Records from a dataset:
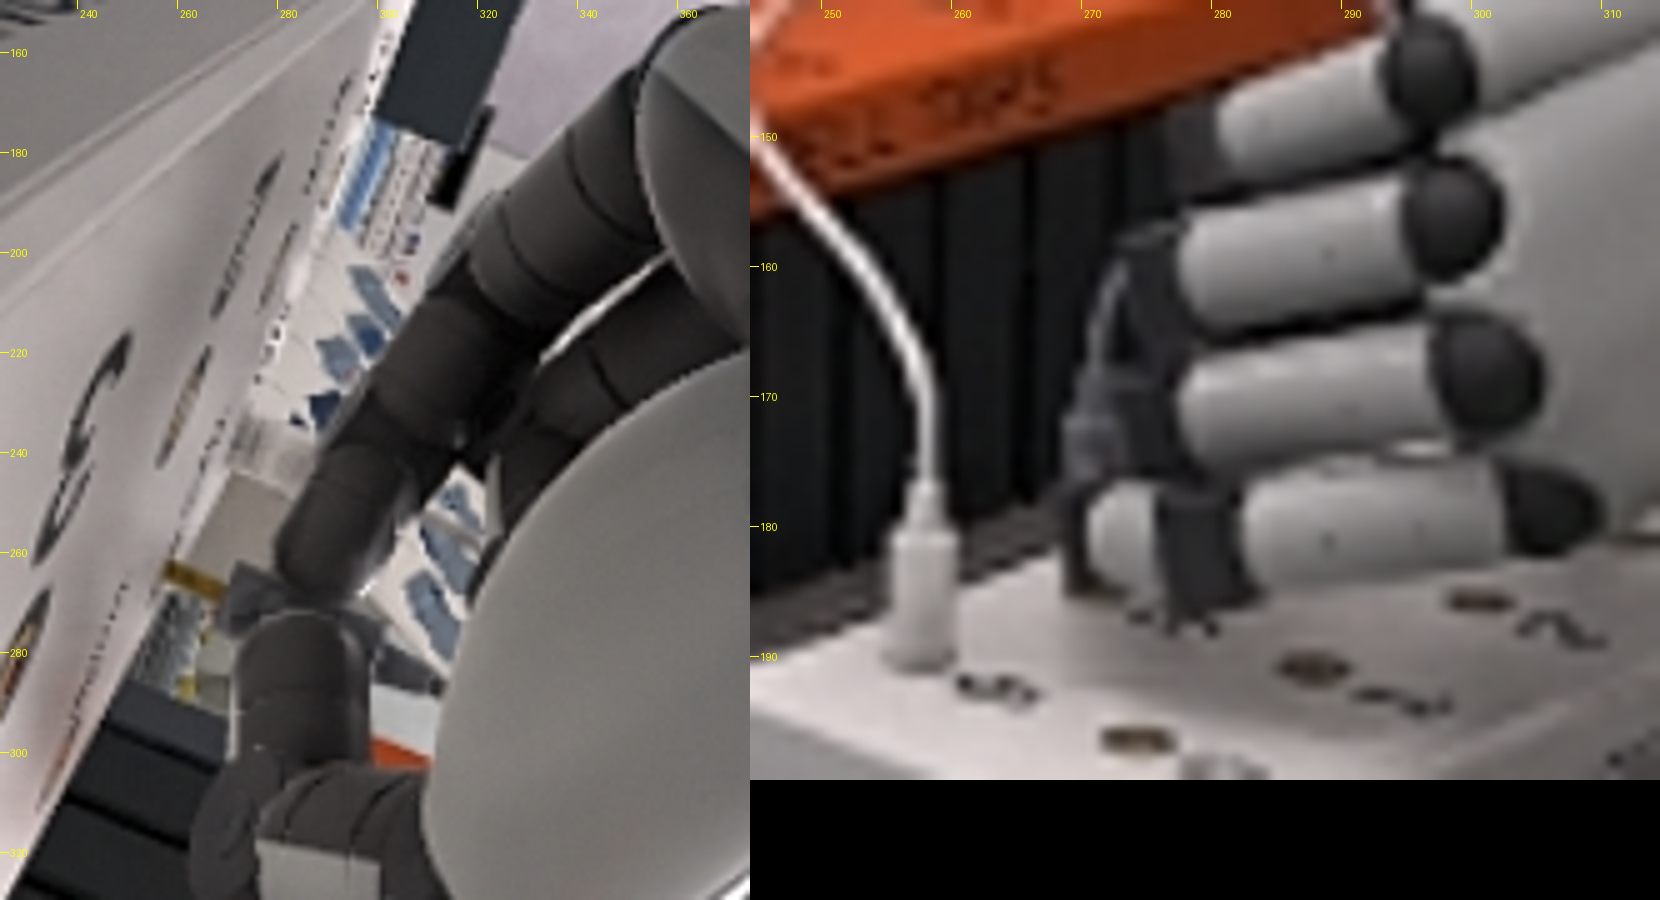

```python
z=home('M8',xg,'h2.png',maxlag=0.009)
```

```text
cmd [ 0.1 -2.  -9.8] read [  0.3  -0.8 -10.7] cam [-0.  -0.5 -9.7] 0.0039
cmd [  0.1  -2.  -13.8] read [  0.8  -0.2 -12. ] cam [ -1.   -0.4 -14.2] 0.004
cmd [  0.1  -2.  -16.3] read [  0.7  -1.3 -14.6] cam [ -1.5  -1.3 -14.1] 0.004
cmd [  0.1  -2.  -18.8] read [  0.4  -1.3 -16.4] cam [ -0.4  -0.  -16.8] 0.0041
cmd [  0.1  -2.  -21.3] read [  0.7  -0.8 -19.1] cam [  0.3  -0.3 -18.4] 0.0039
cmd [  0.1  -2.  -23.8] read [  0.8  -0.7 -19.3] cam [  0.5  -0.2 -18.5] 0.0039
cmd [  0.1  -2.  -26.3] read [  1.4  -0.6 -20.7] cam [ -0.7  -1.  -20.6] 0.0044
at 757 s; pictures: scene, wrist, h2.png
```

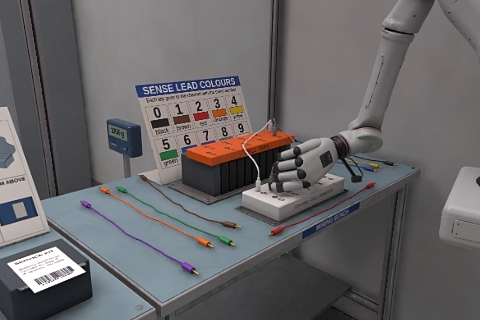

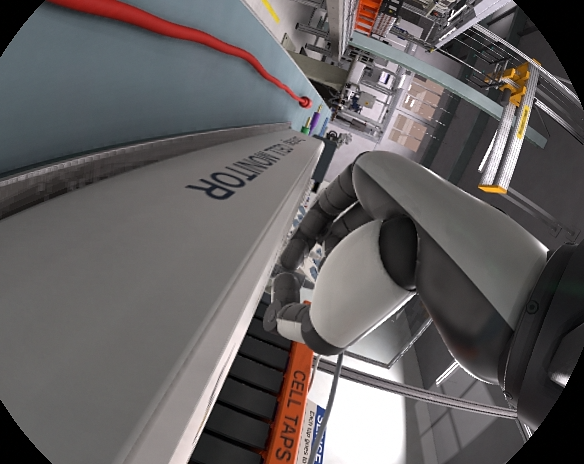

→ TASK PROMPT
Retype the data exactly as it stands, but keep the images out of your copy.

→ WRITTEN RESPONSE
```python
z=home('M8',xg,'h2.png',maxlag=0.009)
```

```text
cmd [ 0.1 -2.  -9.8] read [  0.3  -0.8 -10.7] cam [-0.  -0.5 -9.7] 0.0039
cmd [  0.1  -2.  -13.8] read [  0.8  -0.2 -12. ] cam [ -1.   -0.4 -14.2] 0.004
cmd [  0.1  -2.  -16.3] read [  0.7  -1.3 -14.6] cam [ -1.5  -1.3 -14.1] 0.004
cmd [  0.1  -2.  -18.8] read [  0.4  -1.3 -16.4] cam [ -0.4  -0.  -16.8] 0.0041
cmd [  0.1  -2.  -21.3] read [  0.7  -0.8 -19.1] cam [  0.3  -0.3 -18.4] 0.0039
cmd [  0.1  -2.  -23.8] read [  0.8  -0.7 -19.3] cam [  0.5  -0.2 -18.5] 0.0039
cmd [  0.1  -2.  -26.3] read [  1.4  -0.6 -20.7] cam [ -0.7  -1.  -20.6] 0.0044
at 757 s; pictures: scene, wrist, h2.png
```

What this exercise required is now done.